CHARA uses a process known as optical interferometry, which incorporates signals from multiple telescopes to create a high-resolution image. Six telescopes spread across the mountain combine to simulate a single 300-meter instrument — making CHARA the world’s most powerful optical interferometer.
The National Science Foundation (NSF) provided funding for preliminary engineering studies and construction. After 15 years of planning, the array was officially dedicated in October 2000. In 2002, the Cleon C. Arrington Remote Operations Center was established, allowing researchers to control the facility from anywhere in the world.
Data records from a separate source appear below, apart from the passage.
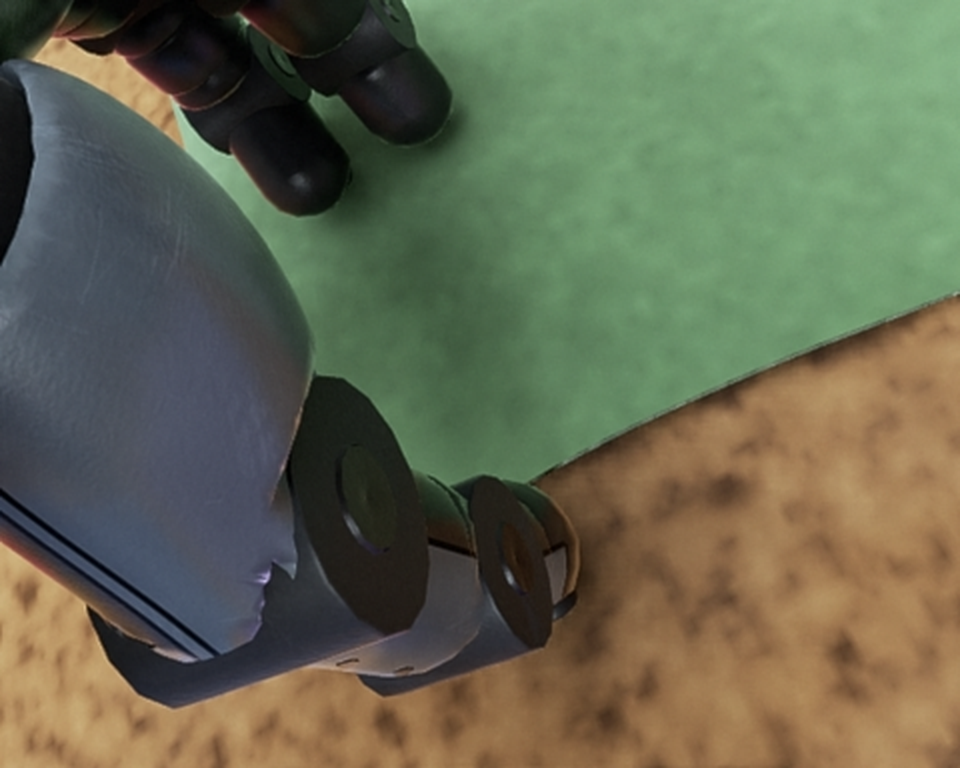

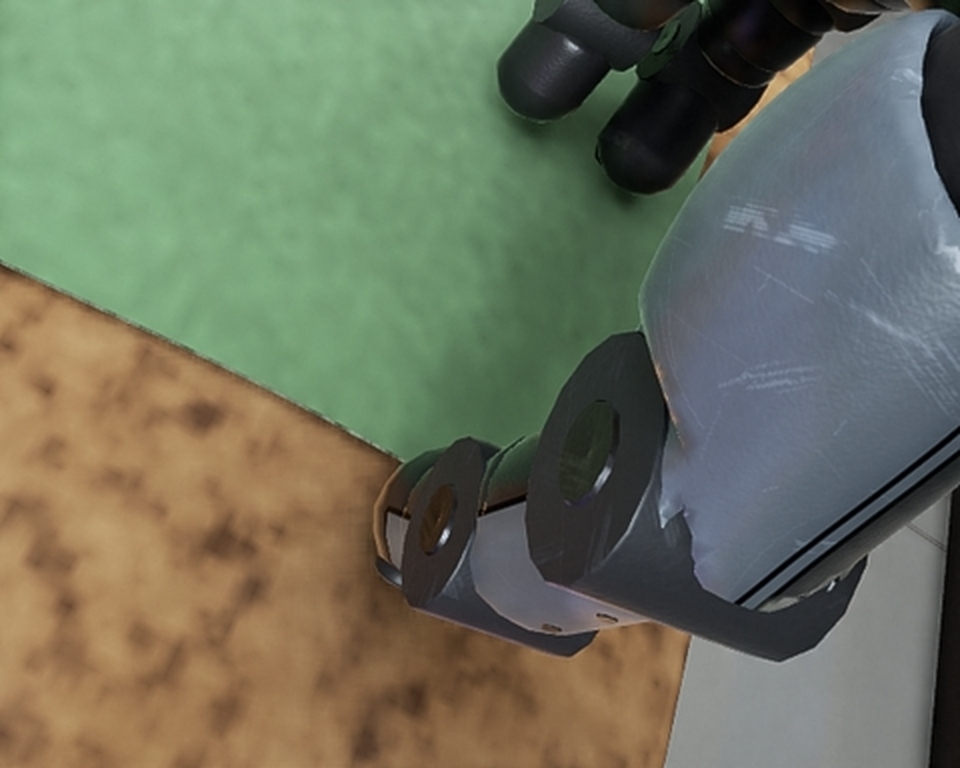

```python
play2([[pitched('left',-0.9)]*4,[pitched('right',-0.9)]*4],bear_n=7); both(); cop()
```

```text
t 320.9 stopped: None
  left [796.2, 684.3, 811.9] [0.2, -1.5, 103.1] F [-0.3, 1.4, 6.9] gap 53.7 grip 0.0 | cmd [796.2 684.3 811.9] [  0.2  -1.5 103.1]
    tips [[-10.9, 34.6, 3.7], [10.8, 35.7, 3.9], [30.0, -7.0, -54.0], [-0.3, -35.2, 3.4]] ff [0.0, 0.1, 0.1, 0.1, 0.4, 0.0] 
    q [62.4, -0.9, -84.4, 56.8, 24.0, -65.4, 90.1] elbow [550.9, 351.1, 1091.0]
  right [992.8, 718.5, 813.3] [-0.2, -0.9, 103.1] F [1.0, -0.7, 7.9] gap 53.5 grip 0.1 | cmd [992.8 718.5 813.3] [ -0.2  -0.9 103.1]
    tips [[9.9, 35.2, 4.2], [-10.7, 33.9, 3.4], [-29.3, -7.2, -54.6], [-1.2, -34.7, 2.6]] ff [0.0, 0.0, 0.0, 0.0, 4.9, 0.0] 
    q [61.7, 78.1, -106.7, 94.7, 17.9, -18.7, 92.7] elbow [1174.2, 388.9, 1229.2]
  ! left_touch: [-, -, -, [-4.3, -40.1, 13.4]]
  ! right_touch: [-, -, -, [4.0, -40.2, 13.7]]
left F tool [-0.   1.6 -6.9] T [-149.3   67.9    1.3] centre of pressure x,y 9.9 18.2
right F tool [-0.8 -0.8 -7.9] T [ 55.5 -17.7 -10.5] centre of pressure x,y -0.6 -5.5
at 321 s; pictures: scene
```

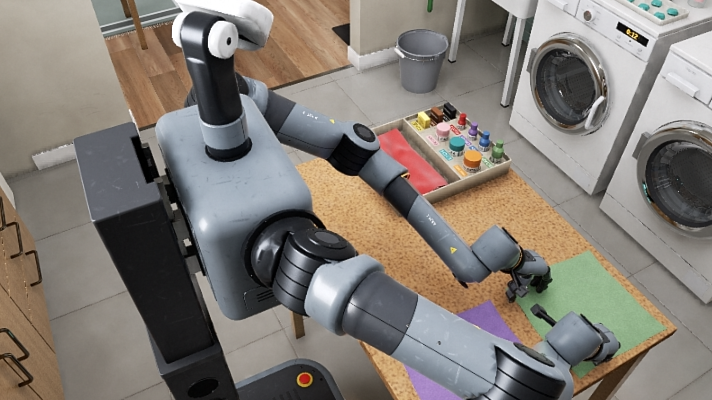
It was named for Arrington, the university’s vice president of research from 1984 to 1999, in honor of his unwavering support of CHARA.
“I don’t think that this could have happened anywhere but at Georgia State at the time that it occurred,” says McAlister. “This was a moonshot idea — probably the largest possible project that a small group like ours could have taken on — but we believed in it, and so did the university administration.”
Since receiving its first NSF grant in 1985, CHARA has brought in $32 million in federal funding, along with $2.1 million from private foundations. In 2016, scientists at CHARA received nearly $4 million from the NSF to provide scientists around the world with greater access to the instrument, a program that is now being expanded with another $4.8 million grant.
“Because the CHARA Array is such an important resource for the global research community, demand for time has been high,” says Theo ten Brummelaar, director of the array. “The NSF grant will allow us to go from 60 nights of observing time per year to 100 nights per year.”
Another new $2.5 million grant will fund the addition of a seventh mobile telescope, expanding the array’s power to produce images on many different size scales.
“Our telescopes are currently separated by up to 330 meters, but that’s still not far enough apart to see, for example, the surfaces of stars in fine detail. On the other end of things, it’s a challenge for us to get good images of some stars because they’re too large,” says Doug Gies, Regents’ Professor of Physics and Astronomy and director of the center. “With the mobile telescope, we can push the limits on both ends.”